Голубое платье давило со всех сторон, Саре на секунду показалось, что оно её душит и хочет убить.
– Мама, мне плохо. Задыхаюсь. Я пойду к себе? – шепнула Сара.
– Ещё десерт. Потерпи. Попей воды. – Мать была неумолима.
– Ну, ты счастлива? – громко спросил отец. – Какого красавца мы тебе сосватали! Загляденье!
– Даниэль, не вгоняй меня в краску. – Димитрий посмотрел на Сару, но она отвернулась.
– Все заботы я беру на себя, – деловито продолжал отец. – Всё будет организовано тихо, только мы с вами. Твои родители будут, Димитрий?
– Они умерли давно, Даниэль.
– И прекрасно! – заключил Даниэль и глотнул вина. – А ты, Линда, что скажешь?
– Я думаю, что спешка к хорошему не приводит. И потом, он почти старик для неё. – Мать, как всегда, была жестка и прямолинейна. – Что она будет с ним делать через двадцать лет? Памперсы менять?
– Мне 33, через двадцать лет я буду немногим младше вас сейчас, Линда, – остро заметил Димитрий.
Линда замолчала и закурила. Сара смотрела то в стол, то на свои пальцы рук, не зная, куда деваться. Ей казалось, что все вокруг играют: отец в любящего и заботливого, каким никогда не был, мать в ревнивую, а Димитрий во влюблённого. А Саре уготована какая роль?
Чем ближе было окончание ужина, тем сильнее кружилась голова. Внутренний бой продолжался. Сара сдавалась. Платье, казалось, сжимало запястья рук, запутывалось в ногах, обволакивало голени, чтобы связать ноги.
– Мама, мне нужно в туалет. Можно?
– Сходи и быстро обратно.
В туалете Сара умыла лицо холодной водой, намочила волосы, от этого они ещё сильнее завились. Стало чуть легче. Она расстегнула пуговицы на платье. Закатала рукава. Возвращаясь в гостиную, слышала крик матери в кабинете отца: они ругались. Сара к этому привыкла. Спокойно разговаривающих родителей она и не помнит. Она их вообще смутно помнит в своей жизни. С детства только няни, потом гувернантка. Сара научилась сама себя успокаивать, раскачиваясь в кроватке. Научилась сама себя обнимать, когда нуждалась в тепле и ласке. Перестала хотеть внимания. Привыкла к чужим людям, которые её кормили и выводили гулять, помогали с уроками в начальной школе. Родители появлялись редко и чаще по отдельности. Мать была всё время недовольной, била Сару чаще чем с ней разговаривала. Когда отец появлялся в доме, то давал новые указания и снова уезжал. Дни рождения Сары проходили в одиночестве. Подруг ей заводить не разрешали, потому что, по мнению родителей, они могут плохо повлиять на неё. Сейчас за ней приглядывала кухарка Лучия, набожная католичка.
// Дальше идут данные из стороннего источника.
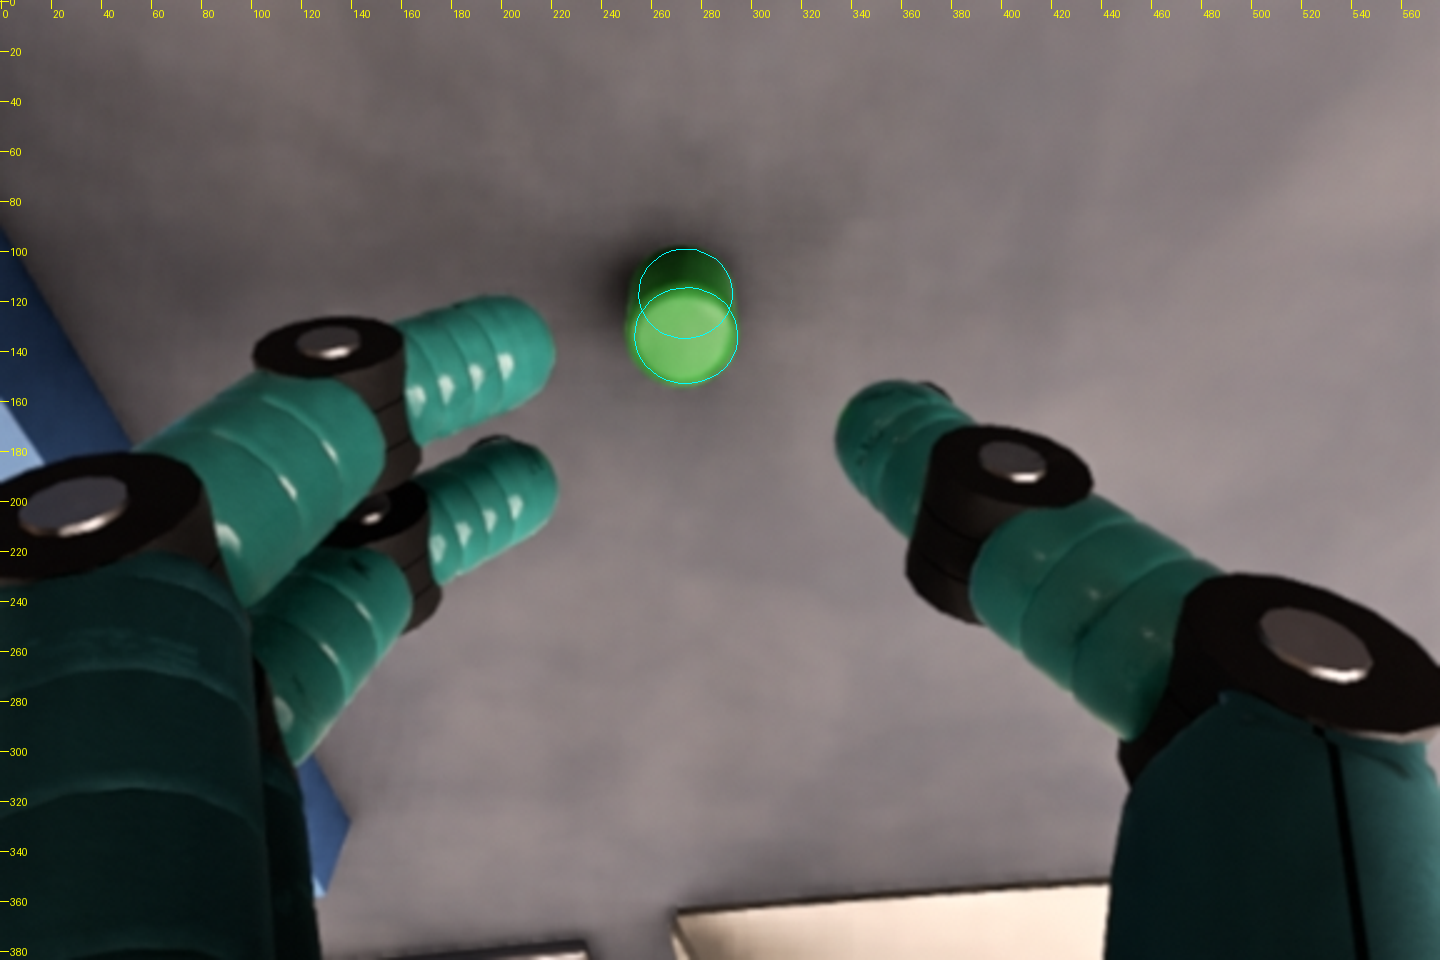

До шестнадцати лет одиночество Сару тяготило. Но, когда Сара открыла для себя танец, нашла в нём свое утешение. Танцевать в пустой квартире было удобно и даже весело. В холле было много зеркал в пол, и Сара, двигаясь, смотрела за движениями другой девушки, столь непохожей на настоящую, каждодневную Сару. Та, в зеркале, ей нравилась больше. И движения танцовщицы, столь много хотевшей сказать миру, были завораживающе приятными. Но больше всего ей нравилось танцевать на лужайке возле дома, босиком по траве. Там было много места и можно было прыгать, падать, а Сара танцевала по-разному, давая волю воображению и телу.